E-Trading in Credit – Poised for Ramp-Up

This image has an empty alt attribute; its file name is logo-cropped-11-news-300x66.png

Strong flows and growing demand for market data, trading tools and protocols should increase electronification of credit markets, the laggard in fixed income, even as work-from-home norms adjust. Historically low rates and compressed spreads have driven the search for efficiency, which also favors e-trading, and a Gary Gensler-led SEC would likely push to improve credit-market transparency.

Source: Bloomberg

Developments since the pandemic favor more e-trading in credit. January data from MarketAxess and Tradeweb, the two biggest platforms, show strong growth in average daily volume for investment grade (IG) and high yield (HY) relative to pre-Covid-19 and year-over-year. The increase in Trumid’s volume was even stronger, albeit off a much smaller base, partly reflecting increased dealer presence in e-trading.

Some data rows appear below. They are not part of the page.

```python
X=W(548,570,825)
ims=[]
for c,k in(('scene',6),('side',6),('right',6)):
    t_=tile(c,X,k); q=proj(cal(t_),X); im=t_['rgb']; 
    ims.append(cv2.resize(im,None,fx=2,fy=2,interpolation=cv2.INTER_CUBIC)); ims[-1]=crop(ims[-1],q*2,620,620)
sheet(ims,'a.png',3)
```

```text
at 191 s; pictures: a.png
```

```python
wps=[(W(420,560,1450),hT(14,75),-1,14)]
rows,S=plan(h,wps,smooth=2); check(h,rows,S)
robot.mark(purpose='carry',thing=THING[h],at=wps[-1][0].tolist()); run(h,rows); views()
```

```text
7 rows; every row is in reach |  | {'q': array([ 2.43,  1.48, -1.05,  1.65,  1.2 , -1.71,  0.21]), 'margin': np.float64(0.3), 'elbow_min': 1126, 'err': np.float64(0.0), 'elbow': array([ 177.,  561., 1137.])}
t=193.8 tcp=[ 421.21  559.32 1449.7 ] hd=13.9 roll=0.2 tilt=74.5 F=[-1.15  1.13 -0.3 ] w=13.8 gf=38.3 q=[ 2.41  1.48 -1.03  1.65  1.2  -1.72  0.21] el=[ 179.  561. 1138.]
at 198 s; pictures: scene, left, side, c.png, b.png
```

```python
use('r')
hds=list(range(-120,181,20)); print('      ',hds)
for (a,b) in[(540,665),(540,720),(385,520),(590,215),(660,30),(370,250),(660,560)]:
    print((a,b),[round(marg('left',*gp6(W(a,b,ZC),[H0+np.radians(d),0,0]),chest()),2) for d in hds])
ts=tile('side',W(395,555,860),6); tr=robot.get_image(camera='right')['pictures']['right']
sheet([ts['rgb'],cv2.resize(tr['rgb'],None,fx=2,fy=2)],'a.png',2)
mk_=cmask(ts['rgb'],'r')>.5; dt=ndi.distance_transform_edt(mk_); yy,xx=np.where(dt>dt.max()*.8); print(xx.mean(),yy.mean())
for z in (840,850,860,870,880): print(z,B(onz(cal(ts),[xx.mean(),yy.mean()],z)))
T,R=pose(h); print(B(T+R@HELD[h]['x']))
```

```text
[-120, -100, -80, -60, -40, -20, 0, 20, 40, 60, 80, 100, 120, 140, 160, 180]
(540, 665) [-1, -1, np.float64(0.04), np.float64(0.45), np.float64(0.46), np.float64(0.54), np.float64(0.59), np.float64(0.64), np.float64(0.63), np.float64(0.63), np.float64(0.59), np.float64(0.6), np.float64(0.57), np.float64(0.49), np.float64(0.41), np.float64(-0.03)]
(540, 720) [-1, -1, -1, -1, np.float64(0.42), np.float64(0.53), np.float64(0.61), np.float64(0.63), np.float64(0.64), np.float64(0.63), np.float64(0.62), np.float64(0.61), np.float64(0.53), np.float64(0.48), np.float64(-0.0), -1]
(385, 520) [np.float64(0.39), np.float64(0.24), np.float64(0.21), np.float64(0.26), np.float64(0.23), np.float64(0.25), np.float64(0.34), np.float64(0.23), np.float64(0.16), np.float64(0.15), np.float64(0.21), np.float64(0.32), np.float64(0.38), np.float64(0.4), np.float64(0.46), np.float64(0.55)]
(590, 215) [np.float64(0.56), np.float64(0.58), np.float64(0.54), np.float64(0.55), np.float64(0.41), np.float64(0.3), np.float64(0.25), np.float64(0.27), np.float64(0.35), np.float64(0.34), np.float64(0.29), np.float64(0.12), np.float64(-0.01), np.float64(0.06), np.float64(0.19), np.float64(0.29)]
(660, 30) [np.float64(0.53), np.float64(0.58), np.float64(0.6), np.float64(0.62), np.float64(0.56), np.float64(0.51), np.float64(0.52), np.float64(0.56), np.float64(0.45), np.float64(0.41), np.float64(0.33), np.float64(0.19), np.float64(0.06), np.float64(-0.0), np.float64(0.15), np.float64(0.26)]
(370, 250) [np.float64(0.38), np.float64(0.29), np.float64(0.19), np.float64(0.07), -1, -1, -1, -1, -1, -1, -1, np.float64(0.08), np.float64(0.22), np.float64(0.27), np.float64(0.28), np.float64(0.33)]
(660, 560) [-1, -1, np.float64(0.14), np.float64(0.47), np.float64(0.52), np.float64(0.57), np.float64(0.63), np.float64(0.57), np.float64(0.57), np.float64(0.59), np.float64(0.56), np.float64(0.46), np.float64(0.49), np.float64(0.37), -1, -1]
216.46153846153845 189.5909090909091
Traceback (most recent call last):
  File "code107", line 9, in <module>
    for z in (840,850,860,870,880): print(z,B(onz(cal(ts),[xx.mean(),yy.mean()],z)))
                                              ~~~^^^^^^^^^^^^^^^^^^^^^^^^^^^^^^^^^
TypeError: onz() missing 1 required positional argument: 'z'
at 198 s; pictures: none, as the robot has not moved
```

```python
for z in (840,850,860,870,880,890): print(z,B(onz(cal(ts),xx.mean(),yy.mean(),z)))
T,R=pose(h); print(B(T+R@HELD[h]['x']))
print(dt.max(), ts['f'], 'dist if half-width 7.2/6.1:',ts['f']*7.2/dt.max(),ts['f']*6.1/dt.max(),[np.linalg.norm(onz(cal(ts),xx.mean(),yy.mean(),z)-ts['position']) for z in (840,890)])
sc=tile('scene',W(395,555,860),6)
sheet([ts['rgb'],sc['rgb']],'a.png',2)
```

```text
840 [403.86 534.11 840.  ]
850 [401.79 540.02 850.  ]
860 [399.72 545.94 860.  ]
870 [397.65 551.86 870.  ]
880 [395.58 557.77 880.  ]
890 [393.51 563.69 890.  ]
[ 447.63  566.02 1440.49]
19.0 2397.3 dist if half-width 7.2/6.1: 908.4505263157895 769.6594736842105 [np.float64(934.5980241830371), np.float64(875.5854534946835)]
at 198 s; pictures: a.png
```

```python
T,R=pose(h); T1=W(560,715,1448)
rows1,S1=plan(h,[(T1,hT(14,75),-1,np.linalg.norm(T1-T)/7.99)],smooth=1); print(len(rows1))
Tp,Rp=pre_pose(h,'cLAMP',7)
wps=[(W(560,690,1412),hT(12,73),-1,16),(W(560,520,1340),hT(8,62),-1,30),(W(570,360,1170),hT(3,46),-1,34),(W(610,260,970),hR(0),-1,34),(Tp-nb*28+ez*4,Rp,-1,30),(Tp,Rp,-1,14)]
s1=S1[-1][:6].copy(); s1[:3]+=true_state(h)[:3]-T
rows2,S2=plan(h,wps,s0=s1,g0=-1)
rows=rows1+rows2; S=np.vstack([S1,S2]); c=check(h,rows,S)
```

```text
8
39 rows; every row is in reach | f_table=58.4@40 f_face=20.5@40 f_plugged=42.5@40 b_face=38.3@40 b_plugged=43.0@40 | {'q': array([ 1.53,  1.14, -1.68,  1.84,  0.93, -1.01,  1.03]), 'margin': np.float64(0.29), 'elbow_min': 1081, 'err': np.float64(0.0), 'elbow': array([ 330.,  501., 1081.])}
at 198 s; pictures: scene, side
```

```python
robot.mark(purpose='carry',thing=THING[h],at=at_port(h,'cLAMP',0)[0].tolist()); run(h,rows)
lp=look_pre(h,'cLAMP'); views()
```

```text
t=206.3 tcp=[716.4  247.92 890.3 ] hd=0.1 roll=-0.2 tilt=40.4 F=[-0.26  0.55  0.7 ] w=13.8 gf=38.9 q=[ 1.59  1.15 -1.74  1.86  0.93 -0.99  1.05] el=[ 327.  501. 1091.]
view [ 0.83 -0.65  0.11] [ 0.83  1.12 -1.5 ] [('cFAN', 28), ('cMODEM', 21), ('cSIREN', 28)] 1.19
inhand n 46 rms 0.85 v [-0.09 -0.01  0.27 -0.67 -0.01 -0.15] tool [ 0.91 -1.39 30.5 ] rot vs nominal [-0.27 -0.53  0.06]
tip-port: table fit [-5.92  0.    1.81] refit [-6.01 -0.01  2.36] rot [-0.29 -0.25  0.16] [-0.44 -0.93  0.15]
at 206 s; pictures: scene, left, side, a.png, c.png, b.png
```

The massive increase in issuance last year fueled secondary-market volume in both the dealer-to-client segment and on interdealer and e-trading platforms, but recent data signal strong momentum for the latter.

It’s encouraging that electronic transactions on the foremost credit-trading platforms have not only recovered to pre-pandemic levels, but also match or exceed March values. We believe it’s an indication that market participants see benefits in both volatile and more-normal market environments. The fully electronic share of credit trading on Tradeweb is above the pre-pandemic high, while the percentage that’s electronically processed, which includes voice trading and spiked amid market volatility, has resumed its descent.

MarketAxess’ Open Trading all-to-all platform accounts for a record-high share of the firm’s credit volume. E-trading generated more than a third of the $240 billion in credit volume on MarketAxess platforms in January.

As a result of continued strong growth, the combined volume of MarketAxess and Tradeweb relative to total activity reported to Finra has risen to all-time highs in recent months in investment grade and high yield. Both firms have cited increased e-trading as the key driver and continue to invest in this part of their businesses, largely competing with each other for market share. Still, as the two largest e-trading platforms for credit their investments reflect confidence in the future growth of e-trading.

Increased interest in fixed-income exchange-traded funds is helping to drive the electronification of corporate-bond trading. Over the past year, assets in U.S. credit ETFs have grown almost 40% to more than $300 billion, while turnover (aggregate volume of shares traded) increased 32% to 180 million shares a day. As in other markets, growth in a liquid, exchange-listed instrument has brought more transparency to the asset class. Importantly for electronification, it has also spurred more demand for the underlying bonds, both through the normal mechanics of the ETF creation and redemption process and by pulling in new players and facilitating activities like portfolio trading.